Scientists use machine learning to efficiently and accurately validate quantum devices

Author:QINSUN Released in:2023-12 Click:43

In the foreseeable future, more technologies will utilize quantum mechanics. These technologies may include devices that use quantum information as input and output data, which require careful verification due to inherent uncertainty. If the output of the device depends on past inputs, validation becomes more challenging. For the first time, researchers have utilized machine learning to greatly improve the validation efficiency of time-dependent quantum devices by incorporating certain memory effects present in these systems.

Quantum computers have made headlines in scientific media, but most experts believe that these machines are still in their early stages. However, a quantum internet may be closer to what it is now. Compared to our current internet, this will provide significant security advantages, as well as other aspects. But even so, it will still rely on technologies that have not yet seen dawn outside the laboratory. Although many fundamental principles that can create our quantum internet devices may have been studied, there are still many engineering challenges to implement these products. But many studies are underway to create tools for designing quantum devices.

Quoc Hoan Tran, a postdoctoral researcher from the Graduate School of Information Science and Technology at the University of Tokyo, and Associate Professor Kohei Nakajima, have developed a tool that they believe can make verifying the behavior of quantum devices more effective and precise than currently available. Their contribution is an algorithm that can reconstruct the working principle of time-dependent quantum devices by simply learning the relationship between quantum inputs and outputs. This method is actually very common when exploring a classical physical system, but the storage of quantum information is generally challenging, which often makes it impossible to achieve.

Tran said: The technique of describing a quantum system based on input and output is called quantum process tomography. However, many researchers now report that their quantum systems exhibit some kind of memory effect, where the current state is influenced by the previous state. This means that simple checks of input and output states cannot describe the time-dependent nature of the system. You can repeatedly establish a system model after each time change, but This will be extremely inefficient in calculation. Our goal is to accept this memory effect and apply it to our strengths, rather than using brute force to overcome it.

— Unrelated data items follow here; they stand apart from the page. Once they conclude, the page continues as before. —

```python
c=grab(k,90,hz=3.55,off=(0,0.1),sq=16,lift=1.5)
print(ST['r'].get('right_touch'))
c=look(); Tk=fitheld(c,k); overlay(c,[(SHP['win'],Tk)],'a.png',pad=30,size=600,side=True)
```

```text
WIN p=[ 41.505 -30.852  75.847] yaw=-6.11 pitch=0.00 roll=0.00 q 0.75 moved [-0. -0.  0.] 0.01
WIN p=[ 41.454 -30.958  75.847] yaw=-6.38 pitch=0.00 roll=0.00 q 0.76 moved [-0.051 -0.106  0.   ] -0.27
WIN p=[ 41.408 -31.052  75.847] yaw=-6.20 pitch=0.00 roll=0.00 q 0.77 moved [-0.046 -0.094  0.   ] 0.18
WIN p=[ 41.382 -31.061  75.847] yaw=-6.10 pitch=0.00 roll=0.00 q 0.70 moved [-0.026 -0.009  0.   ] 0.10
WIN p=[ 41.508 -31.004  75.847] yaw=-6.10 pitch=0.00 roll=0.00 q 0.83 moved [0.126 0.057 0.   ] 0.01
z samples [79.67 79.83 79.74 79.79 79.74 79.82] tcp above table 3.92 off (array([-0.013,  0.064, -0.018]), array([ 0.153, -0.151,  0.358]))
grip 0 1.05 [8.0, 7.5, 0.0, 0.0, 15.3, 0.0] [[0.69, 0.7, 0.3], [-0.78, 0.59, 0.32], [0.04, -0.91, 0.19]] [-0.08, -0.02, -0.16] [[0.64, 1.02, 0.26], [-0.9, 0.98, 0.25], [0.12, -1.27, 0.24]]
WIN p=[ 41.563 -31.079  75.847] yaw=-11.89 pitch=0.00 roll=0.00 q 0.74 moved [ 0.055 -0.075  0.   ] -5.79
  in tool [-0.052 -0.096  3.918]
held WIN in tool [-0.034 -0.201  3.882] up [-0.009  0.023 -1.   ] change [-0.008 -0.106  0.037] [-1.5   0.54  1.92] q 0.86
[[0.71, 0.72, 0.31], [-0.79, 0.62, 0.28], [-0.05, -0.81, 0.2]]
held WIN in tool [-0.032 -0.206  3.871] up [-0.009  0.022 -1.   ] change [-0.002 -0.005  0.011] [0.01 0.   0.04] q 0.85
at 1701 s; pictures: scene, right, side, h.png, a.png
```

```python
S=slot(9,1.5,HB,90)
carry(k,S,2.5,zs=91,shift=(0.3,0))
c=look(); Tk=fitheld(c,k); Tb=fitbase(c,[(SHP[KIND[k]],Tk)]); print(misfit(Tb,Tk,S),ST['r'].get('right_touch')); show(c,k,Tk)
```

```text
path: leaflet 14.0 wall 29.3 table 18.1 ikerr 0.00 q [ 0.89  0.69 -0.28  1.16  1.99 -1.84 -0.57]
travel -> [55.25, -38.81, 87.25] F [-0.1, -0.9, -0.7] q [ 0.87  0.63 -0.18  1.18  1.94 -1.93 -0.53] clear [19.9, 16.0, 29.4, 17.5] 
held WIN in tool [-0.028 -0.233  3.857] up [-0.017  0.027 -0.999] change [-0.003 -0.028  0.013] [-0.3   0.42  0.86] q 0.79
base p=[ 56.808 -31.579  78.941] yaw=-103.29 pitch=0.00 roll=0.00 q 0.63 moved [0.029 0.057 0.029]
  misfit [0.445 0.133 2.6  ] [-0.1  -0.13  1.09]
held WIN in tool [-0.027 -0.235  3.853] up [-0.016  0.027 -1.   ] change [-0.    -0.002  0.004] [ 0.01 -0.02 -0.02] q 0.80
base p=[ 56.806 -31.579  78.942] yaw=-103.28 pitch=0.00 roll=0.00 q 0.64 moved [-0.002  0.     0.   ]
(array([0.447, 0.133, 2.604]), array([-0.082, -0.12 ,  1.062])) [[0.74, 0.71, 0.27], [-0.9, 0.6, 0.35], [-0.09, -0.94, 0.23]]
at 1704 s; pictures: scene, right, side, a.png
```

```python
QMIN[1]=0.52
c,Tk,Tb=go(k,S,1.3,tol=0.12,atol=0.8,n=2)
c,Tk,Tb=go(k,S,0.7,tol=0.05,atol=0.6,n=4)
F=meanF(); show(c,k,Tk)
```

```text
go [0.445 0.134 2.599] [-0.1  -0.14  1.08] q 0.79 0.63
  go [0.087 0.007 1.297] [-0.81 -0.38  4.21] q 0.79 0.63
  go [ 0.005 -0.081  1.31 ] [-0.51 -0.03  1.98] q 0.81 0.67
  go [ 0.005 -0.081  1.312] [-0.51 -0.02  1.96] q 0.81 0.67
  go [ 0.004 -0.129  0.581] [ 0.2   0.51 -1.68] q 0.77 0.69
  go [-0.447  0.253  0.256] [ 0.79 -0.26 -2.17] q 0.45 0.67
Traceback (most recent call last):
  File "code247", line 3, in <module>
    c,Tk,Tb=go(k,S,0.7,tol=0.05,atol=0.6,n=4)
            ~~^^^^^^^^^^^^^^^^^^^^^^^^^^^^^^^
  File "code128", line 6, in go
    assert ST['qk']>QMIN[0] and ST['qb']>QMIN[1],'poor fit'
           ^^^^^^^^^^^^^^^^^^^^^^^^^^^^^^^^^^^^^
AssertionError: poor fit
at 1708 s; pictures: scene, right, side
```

Tran and Nakajima turned to machine learning and a technique called quantum storage computing to establish their new algorithm. This can learn the time-varying input and output patterns in quantum systems, and effectively guess how these patterns will change, even before the algorithm has witnessed them. Due to the fact that it does not require knowledge of the internal workings of quantum systems like more empirical methods, but only requires knowledge of inputs and outputs, the team's algorithm can be simpler and produce results faster.

Tran said, "Currently, our algorithm can simulate a certain quantum system, but the assumed devices may vary greatly in processing power and have different memory effects. Therefore, the next stage of research will be to expand the capabilities of our algorithm, basically making some things more universal and useful. I am excited about what quantum machine learning methods can do and the hypothetical devices they may lead to.".